The one in question that is particularlly chapping my hide says something like "burn fat while you sleep" and the lady appears in the "after" shot in this pink bikini doing this Kirstie Alley on Oprah spin. Ummmm...yeah, K. I have a newsflash for you Kirstie Alley Spinny Girl your body does that for you already! WEEEE! We sleep...while we burn fat. Everybody does it! YAY for science! This isn't some major scientific breakthrough that only occurs with Super-Wonder-Sleep-Off-Lard pill...sure some people burn fat like CoKate Moss and some like Britney Skankyho after a Cheeto/Red Bull binge...in other words some people gotta work harder than others...but all of our bodies burn fat while we sleep. If all it took to look supermodel skinny was to take the Super-Wonder-Sleep-Off-Lard pill and take a nap we'd all be making the Gia dollars in Milan and Paris. But then Gia became a heroin addict, carried a switchblade to fend off other models, and died a horrible tragic AIDS death. And really, who needs all THAT drama, but I digress (as usual)...

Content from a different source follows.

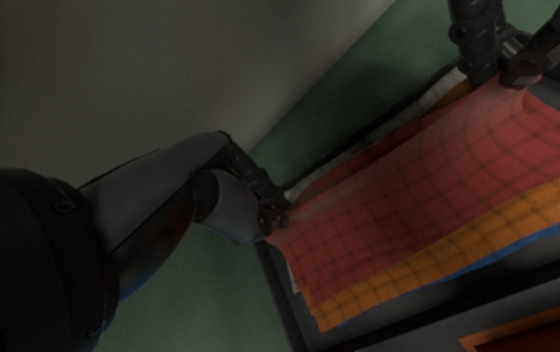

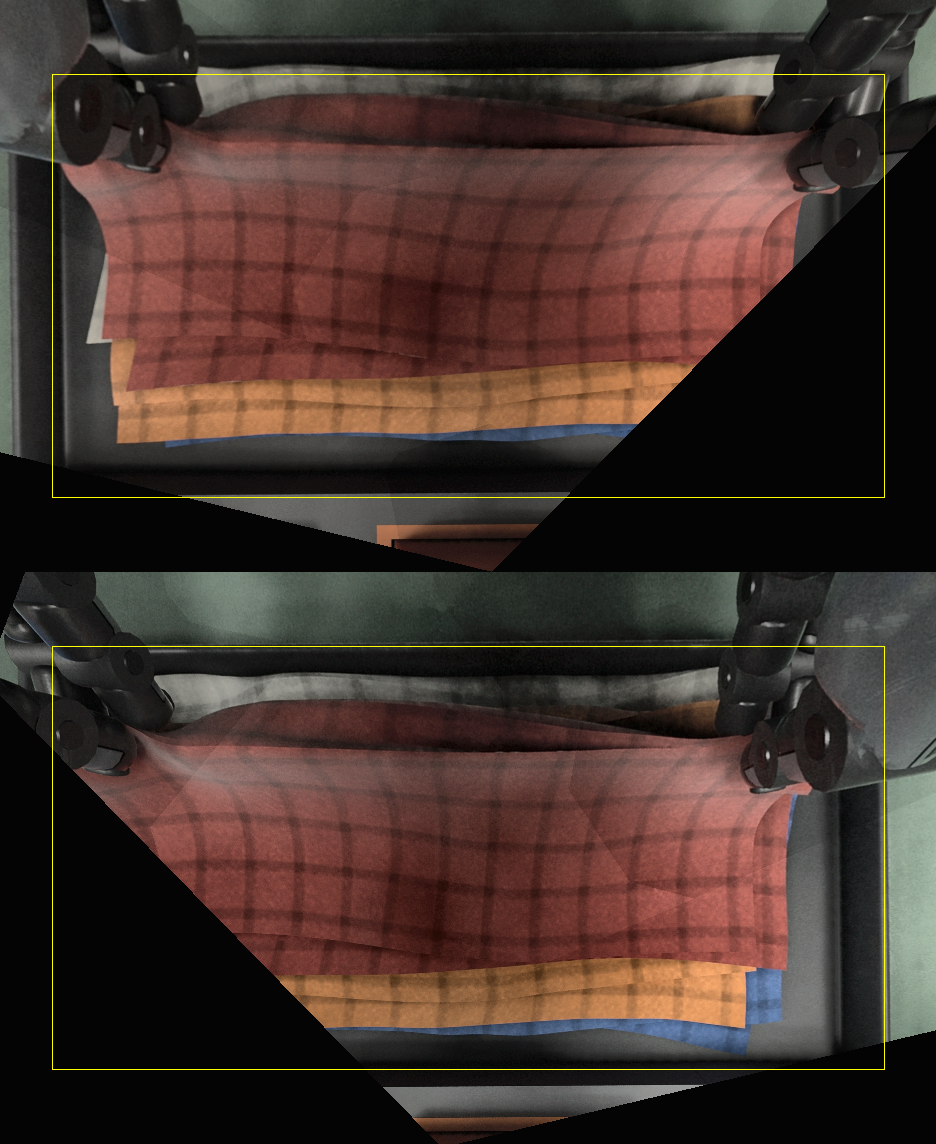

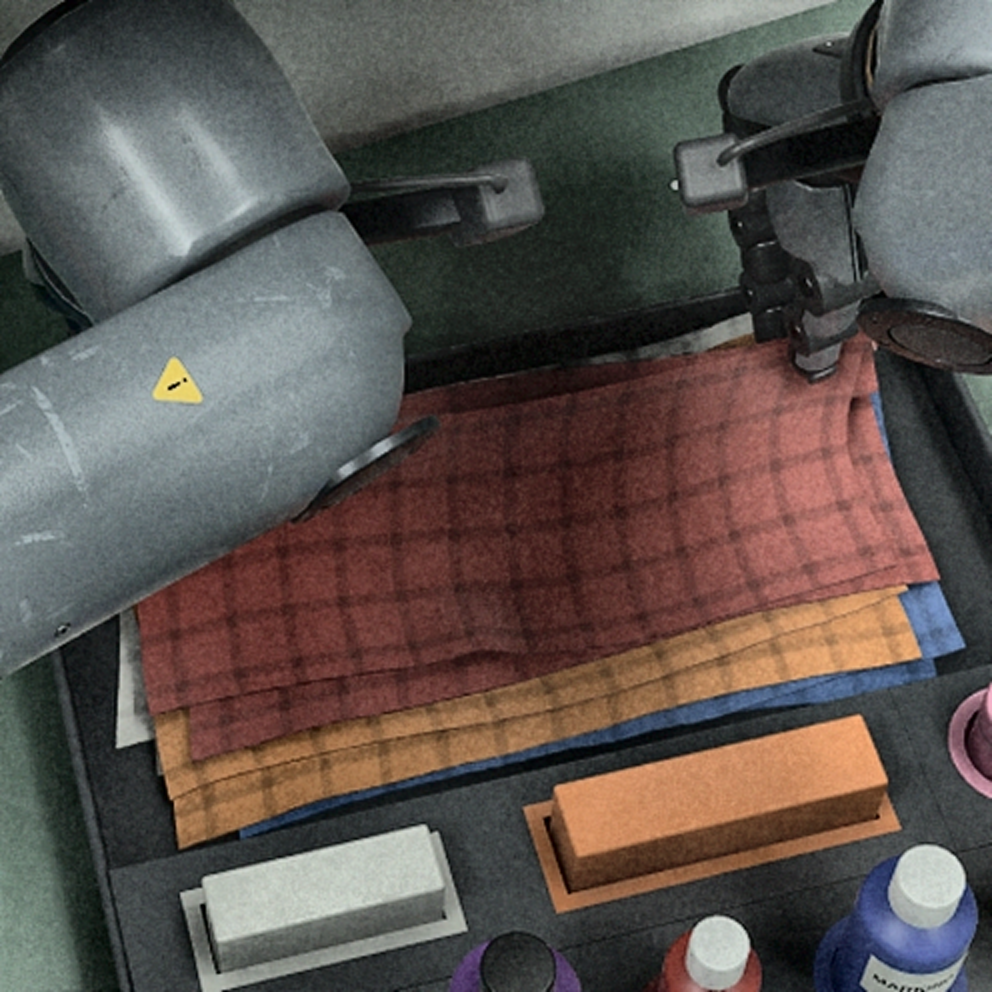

I'm sure there are people who just lurve the gym...of course these people should be avoided like the plague. I can't do gyms...all those secondary sweat laden machines, and rancid disinfectant smelling people that run around with towells over one shoulder and tell me to "Puuuuuuuuuuuuuuuuuuuuuuush IT"....the last person that told me that, took a human from my innerds. What I'm saying here is that there is no easy way to loose it...no wonder pill, no wake up and look like Claudia Schiffer pill....no miracle cure to being addicted to Twinkies. And with the New Year fresh upon us, and weight loss being the number one resolution every year, these kind of things piss me off. Get a clue Barbie. Sweat it off like the rest of us.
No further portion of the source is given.